About
Welcome to my Web space. I was a reporter from September 2003 until August 2009, when I left the industry to gain a deeper understanding of business and to try something new. Thanks to my insatiable curiosity and shifting economic forces, by age 28, I started my third career.
In my most recent reporting job, I covered Seattle companies large and small, including Boeing, Microsoft, Starbucks, Nordstrom and Amazon.com, for the Seattle Post-Intelligencer. My beat included the journalism industry itself, which gave me a unique perspective on the business of my own profession. I also briefly reported for seattlepi.com, which represented the largest major metropolitan daily newspaper to transition to online-only.
My biggest contribution to the new online operation was a recommendation to Hearst Corp. management that an aerospace blog about Boeing be preserved and expanded. My instincts were right: In my first month as aerospace reporter for that blog, it received more than 900,000 page views and set a staff blog record.
I’m a native of New Jersey, though moving around the country has lost me my accent. Get me around Jersey people though, and it comes right back. I started my career as a bona fide computer nerd. I majored in computer information systems at American University in Washington, D.C., and for three years, I worked as a data analyst and Web designer at FDIC to put myself through school. I also minored in physics because it was fun to learn about how the world works, from quarks to supernovae.
When I began writing for The Eagle, the student newspaper at American, I became addicted to meeting new people and getting scoops. Post-graduation, I turned down a lucrative federal government IT job to pursue a master’s degree in journalism at Northwestern University, near Chicago.
By the time I graduated the masters program in spring of 2005, I had written for the weekly Washington Business Journal; Bloomberg News in London, where I cut my chops reporting on London Stock Exchange businesses; and Religion News Service in Washington, D.C., where I covered the influence of religion on politics, among other things.
And then I decided that the most romantic and adventurous career path would need to start with a daily newspaper.

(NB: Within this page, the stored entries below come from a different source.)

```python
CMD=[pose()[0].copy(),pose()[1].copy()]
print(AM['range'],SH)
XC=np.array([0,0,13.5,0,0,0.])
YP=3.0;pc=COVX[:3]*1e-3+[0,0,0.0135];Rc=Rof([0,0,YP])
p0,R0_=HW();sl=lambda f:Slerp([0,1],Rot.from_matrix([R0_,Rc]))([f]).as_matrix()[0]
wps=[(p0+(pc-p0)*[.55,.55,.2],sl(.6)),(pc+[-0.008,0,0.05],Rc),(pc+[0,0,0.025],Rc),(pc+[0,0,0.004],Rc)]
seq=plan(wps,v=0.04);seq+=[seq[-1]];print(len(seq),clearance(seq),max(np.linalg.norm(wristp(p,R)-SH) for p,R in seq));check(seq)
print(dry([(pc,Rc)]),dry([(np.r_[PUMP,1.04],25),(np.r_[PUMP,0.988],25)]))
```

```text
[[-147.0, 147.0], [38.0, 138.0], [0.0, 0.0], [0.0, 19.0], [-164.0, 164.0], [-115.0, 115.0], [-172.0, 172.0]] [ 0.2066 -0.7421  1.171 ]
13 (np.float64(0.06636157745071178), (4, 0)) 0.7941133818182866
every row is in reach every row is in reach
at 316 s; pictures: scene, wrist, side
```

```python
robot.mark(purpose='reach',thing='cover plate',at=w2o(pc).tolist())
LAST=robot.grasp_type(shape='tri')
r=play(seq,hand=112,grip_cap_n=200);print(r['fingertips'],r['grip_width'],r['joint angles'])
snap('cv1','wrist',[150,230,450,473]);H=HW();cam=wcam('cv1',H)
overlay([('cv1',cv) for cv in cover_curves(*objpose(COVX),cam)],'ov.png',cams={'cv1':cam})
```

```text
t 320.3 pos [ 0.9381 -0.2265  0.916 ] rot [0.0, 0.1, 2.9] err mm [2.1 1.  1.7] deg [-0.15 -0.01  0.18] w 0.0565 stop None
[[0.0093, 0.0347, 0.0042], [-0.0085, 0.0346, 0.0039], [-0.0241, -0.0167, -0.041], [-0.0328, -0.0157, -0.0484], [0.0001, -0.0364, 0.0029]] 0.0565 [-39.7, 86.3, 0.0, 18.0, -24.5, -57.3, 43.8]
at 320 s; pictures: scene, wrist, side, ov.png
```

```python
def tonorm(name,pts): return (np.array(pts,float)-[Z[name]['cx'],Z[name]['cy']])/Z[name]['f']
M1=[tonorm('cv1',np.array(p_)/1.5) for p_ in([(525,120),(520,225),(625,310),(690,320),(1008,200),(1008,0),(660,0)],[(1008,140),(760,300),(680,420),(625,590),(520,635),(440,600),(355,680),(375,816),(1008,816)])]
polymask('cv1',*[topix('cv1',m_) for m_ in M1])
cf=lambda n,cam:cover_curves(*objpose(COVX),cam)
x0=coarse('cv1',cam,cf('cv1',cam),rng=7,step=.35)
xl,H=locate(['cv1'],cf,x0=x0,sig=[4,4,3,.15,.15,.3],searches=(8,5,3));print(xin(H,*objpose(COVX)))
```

I packed my bags and moved to Alabama. My first daily newspaper job was at the Mobile Press-Register on Alabama’s Gulf Coast, where I reported on business and survived two hurricanes, including Katrina in August 2005. Living in the Deep South helped me to better understand and appreciate America’s political and cultural vastness, and to this day I carry an affection for the beautiful side of Southern culture.
Next, I moved to Seattle to report on business for the Seattle Post-Intelligencer. Much to my surprise, I fell in love with Seattle so deeply that living here replaced “staying in journalism” as a life priority.
To recap: I’ve lived in two New Jersey suburbs, one of New York and one of Philadelphia, in Washington, D.C., in Evanston, Il., near Chicago, in London, in Arlington, Va., in Mobile, Ala., in Minneapolis and in Seattle.
I’ve chosen Seattle for my home because it mixes city and nature, commerce and creation, the energy of skyscrapers with the peace of evergreens, water and mountains.
I enjoy hiking and skiing and exploring new places, trying new foods and clumsily attempting new endeavors. In 2001, I appeared on “Wheel of Fortune” and won an all-expenses-paid trip to Antigua, which I still claim is one of my biggest achievements.